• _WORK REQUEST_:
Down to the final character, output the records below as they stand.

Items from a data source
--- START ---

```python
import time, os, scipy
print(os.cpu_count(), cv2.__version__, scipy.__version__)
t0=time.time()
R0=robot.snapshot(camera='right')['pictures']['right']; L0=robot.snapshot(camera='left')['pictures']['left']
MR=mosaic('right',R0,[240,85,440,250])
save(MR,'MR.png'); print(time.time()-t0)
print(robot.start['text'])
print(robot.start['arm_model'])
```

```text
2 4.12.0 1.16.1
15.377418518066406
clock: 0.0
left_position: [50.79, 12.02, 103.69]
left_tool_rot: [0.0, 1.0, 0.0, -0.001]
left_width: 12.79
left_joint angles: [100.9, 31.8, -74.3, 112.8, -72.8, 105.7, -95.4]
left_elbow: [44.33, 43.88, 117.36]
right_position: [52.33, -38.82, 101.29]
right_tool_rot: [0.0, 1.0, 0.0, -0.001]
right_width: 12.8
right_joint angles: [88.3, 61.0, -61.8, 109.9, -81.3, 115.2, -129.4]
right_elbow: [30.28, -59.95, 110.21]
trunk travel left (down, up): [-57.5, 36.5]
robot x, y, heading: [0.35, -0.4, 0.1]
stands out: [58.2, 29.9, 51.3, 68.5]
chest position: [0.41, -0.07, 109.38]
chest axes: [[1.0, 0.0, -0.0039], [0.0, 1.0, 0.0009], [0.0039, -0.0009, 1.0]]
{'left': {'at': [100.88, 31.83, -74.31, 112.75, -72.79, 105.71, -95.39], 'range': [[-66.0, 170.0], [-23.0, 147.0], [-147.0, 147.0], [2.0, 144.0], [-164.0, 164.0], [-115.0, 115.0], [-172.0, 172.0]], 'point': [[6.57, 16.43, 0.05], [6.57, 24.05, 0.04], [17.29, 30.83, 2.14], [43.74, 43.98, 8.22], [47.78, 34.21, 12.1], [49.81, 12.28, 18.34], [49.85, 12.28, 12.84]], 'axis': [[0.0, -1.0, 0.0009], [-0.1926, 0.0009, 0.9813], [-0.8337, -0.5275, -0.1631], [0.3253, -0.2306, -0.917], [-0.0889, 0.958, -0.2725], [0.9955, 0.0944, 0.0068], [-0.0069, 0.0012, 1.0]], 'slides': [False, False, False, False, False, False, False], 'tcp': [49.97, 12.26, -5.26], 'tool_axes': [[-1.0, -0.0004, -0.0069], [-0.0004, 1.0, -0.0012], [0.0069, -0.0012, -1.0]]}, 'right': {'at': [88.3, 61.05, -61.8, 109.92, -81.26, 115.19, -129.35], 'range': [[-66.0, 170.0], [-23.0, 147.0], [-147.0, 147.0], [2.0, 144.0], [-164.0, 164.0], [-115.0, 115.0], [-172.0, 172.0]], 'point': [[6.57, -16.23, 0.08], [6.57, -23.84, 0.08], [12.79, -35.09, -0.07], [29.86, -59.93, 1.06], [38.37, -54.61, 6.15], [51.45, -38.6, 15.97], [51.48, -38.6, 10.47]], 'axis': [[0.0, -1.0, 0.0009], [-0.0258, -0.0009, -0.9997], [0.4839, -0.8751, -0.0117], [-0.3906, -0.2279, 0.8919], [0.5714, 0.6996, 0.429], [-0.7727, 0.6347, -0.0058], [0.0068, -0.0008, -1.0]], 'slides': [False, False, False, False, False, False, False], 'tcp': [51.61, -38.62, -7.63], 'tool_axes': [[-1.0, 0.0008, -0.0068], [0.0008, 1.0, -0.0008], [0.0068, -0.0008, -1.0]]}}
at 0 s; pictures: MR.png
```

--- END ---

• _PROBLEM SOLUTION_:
```python
import time, os, scipy
print(os.cpu_count(), cv2.__version__, scipy.__version__)
t0=time.time()
R0=robot.snapshot(camera='right')['pictures']['right']; L0=robot.snapshot(camera='left')['pictures']['left']
MR=mosaic('right',R0,[240,85,440,250])
save(MR,'MR.png'); print(time.time()-t0)
print(robot.start['text'])
print(robot.start['arm_model'])
```

```text
2 4.12.0 1.16.1
15.377418518066406
clock: 0.0
left_position: [50.79, 12.02, 103.69]
left_tool_rot: [0.0, 1.0, 0.0, -0.001]
left_width: 12.79
left_joint angles: [100.9, 31.8, -74.3, 112.8, -72.8, 105.7, -95.4]
left_elbow: [44.33, 43.88, 117.36]
right_position: [52.33, -38.82, 101.29]
right_tool_rot: [0.0, 1.0, 0.0, -0.001]
right_width: 12.8
right_joint angles: [88.3, 61.0, -61.8, 109.9, -81.3, 115.2, -129.4]
right_elbow: [30.28, -59.95, 110.21]
trunk travel left (down, up): [-57.5, 36.5]
robot x, y, heading: [0.35, -0.4, 0.1]
stands out: [58.2, 29.9, 51.3, 68.5]
chest position: [0.41, -0.07, 109.38]
chest axes: [[1.0, 0.0, -0.0039], [0.0, 1.0, 0.0009], [0.0039, -0.0009, 1.0]]
{'left': {'at': [100.88, 31.83, -74.31, 112.75, -72.79, 105.71, -95.39], 'range': [[-66.0, 170.0], [-23.0, 147.0], [-147.0, 147.0], [2.0, 144.0], [-164.0, 164.0], [-115.0, 115.0], [-172.0, 172.0]], 'point': [[6.57, 16.43, 0.05], [6.57, 24.05, 0.04], [17.29, 30.83, 2.14], [43.74, 43.98, 8.22], [47.78, 34.21, 12.1], [49.81, 12.28, 18.34], [49.85, 12.28, 12.84]], 'axis': [[0.0, -1.0, 0.0009], [-0.1926, 0.0009, 0.9813], [-0.8337, -0.5275, -0.1631], [0.3253, -0.2306, -0.917], [-0.0889, 0.958, -0.2725], [0.9955, 0.0944, 0.0068], [-0.0069, 0.0012, 1.0]], 'slides': [False, False, False, False, False, False, False], 'tcp': [49.97, 12.26, -5.26], 'tool_axes': [[-1.0, -0.0004, -0.0069], [-0.0004, 1.0, -0.0012], [0.0069, -0.0012, -1.0]]}, 'right': {'at': [88.3, 61.05, -61.8, 109.92, -81.26, 115.19, -129.35], 'range': [[-66.0, 170.0], [-23.0, 147.0], [-147.0, 147.0], [2.0, 144.0], [-164.0, 164.0], [-115.0, 115.0], [-172.0, 172.0]], 'point': [[6.57, -16.23, 0.08], [6.57, -23.84, 0.08], [12.79, -35.09, -0.07], [29.86, -59.93, 1.06], [38.37, -54.61, 6.15], [51.45, -38.6, 15.97], [51.48, -38.6, 10.47]], 'axis': [[0.0, -1.0, 0.0009], [-0.0258, -0.0009, -0.9997], [0.4839, -0.8751, -0.0117], [-0.3906, -0.2279, 0.8919], [0.5714, 0.6996, 0.429], [-0.7727, 0.6347, -0.0058], [0.0068, -0.0008, -1.0]], 'slides': [False, False, False, False, False, False, False], 'tcp': [51.61, -38.62, -7.63], 'tool_axes': [[-1.0, 0.0008, -0.0068], [0.0008, 1.0, -0.0008], [0.0068, -0.0008, -1.0]]}}
at 0 s; pictures: MR.png
```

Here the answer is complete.